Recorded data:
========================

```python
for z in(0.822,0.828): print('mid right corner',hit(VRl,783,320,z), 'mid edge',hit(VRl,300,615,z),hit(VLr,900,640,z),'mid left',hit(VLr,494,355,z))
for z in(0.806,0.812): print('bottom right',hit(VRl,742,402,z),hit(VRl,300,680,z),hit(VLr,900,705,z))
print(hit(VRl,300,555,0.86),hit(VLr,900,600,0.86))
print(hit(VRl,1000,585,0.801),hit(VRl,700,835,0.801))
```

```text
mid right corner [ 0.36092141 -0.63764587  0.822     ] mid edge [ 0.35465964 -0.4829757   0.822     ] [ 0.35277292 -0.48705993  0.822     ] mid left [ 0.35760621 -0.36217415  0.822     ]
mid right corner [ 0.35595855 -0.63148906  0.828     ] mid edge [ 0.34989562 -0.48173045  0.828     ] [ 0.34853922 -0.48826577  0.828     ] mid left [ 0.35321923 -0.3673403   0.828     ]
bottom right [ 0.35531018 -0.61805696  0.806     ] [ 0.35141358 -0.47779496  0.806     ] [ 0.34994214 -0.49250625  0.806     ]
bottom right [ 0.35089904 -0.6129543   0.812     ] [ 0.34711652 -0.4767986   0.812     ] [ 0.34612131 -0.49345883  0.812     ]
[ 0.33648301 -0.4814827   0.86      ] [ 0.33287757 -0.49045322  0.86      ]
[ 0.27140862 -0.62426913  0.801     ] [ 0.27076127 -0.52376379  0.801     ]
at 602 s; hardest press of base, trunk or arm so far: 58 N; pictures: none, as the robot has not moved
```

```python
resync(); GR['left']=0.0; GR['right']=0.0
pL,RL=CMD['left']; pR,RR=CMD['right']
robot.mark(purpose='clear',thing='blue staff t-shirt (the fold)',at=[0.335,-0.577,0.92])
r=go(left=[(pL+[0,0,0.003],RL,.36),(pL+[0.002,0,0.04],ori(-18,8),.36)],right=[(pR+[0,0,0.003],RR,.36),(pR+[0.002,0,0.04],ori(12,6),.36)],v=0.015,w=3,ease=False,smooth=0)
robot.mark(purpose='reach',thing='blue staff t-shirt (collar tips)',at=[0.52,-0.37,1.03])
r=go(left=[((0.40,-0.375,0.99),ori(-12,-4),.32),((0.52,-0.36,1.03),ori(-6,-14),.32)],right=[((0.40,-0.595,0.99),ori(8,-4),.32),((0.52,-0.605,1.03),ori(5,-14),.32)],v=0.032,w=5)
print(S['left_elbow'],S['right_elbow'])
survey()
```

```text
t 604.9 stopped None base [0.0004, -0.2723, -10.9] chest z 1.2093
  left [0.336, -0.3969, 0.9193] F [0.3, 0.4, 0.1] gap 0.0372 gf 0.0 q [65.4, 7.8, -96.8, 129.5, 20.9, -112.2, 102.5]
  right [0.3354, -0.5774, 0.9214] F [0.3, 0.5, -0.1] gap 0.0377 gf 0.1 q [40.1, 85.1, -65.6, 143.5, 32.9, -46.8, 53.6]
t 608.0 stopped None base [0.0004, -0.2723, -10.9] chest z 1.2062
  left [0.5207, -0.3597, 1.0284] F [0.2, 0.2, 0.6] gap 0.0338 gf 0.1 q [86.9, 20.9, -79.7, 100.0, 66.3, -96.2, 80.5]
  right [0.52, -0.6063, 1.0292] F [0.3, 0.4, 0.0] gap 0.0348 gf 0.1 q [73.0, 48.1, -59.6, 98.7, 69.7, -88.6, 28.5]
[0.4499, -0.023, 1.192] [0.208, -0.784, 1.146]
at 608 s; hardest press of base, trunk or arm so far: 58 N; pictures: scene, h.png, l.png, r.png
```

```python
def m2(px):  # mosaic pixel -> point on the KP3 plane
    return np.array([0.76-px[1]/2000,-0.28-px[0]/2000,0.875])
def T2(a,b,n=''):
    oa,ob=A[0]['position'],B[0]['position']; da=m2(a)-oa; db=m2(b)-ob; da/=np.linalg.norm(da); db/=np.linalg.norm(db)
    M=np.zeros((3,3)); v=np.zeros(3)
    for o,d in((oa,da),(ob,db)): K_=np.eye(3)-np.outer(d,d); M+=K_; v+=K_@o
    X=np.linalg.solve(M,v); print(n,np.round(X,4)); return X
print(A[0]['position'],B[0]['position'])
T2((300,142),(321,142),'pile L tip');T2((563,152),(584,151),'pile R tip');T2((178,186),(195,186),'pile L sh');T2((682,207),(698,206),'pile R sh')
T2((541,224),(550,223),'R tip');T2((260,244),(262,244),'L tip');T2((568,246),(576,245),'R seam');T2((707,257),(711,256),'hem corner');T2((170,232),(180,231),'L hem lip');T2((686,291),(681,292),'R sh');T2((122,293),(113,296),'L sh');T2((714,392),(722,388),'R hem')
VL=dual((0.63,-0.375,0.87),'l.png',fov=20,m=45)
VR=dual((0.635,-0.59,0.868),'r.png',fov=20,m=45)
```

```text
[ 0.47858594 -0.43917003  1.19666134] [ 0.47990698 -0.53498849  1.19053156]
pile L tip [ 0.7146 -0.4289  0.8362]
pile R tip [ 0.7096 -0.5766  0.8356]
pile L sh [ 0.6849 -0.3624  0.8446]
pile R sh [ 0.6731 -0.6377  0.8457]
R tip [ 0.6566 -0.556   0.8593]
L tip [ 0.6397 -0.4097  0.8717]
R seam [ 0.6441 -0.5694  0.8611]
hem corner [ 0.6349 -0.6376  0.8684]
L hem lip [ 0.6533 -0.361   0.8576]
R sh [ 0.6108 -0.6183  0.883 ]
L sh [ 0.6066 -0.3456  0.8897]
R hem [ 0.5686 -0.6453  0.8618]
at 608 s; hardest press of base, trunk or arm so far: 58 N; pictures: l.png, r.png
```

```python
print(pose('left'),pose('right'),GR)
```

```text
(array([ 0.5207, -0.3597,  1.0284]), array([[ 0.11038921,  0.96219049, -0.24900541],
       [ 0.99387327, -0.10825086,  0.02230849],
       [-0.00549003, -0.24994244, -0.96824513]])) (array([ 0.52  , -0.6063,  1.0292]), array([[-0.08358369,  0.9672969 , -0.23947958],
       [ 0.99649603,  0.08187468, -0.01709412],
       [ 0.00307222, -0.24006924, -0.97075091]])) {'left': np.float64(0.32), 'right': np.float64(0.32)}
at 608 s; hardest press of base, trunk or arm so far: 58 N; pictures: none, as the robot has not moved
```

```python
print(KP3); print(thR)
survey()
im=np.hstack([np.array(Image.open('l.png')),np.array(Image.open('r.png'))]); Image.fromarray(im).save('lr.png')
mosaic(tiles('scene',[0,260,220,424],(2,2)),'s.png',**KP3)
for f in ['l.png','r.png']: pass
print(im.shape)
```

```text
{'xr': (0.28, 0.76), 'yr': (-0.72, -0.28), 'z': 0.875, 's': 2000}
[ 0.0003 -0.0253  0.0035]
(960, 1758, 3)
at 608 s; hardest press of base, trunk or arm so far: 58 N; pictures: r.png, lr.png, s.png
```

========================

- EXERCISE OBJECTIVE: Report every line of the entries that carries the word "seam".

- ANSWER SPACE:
T2((541,224),(550,223),'R tip');T2((260,244),(262,244),'L tip');T2((568,246),(576,245),'R seam');T2((707,257),(711,256),'hem corner');T2((170,232),(180,231),'L hem lip');T2((686,291),(681,292),'R sh');T2((122,293),(113,296),'L sh');T2((714,392),(722,388),'R hem')
R seam [ 0.6441 -0.5694  0.8611]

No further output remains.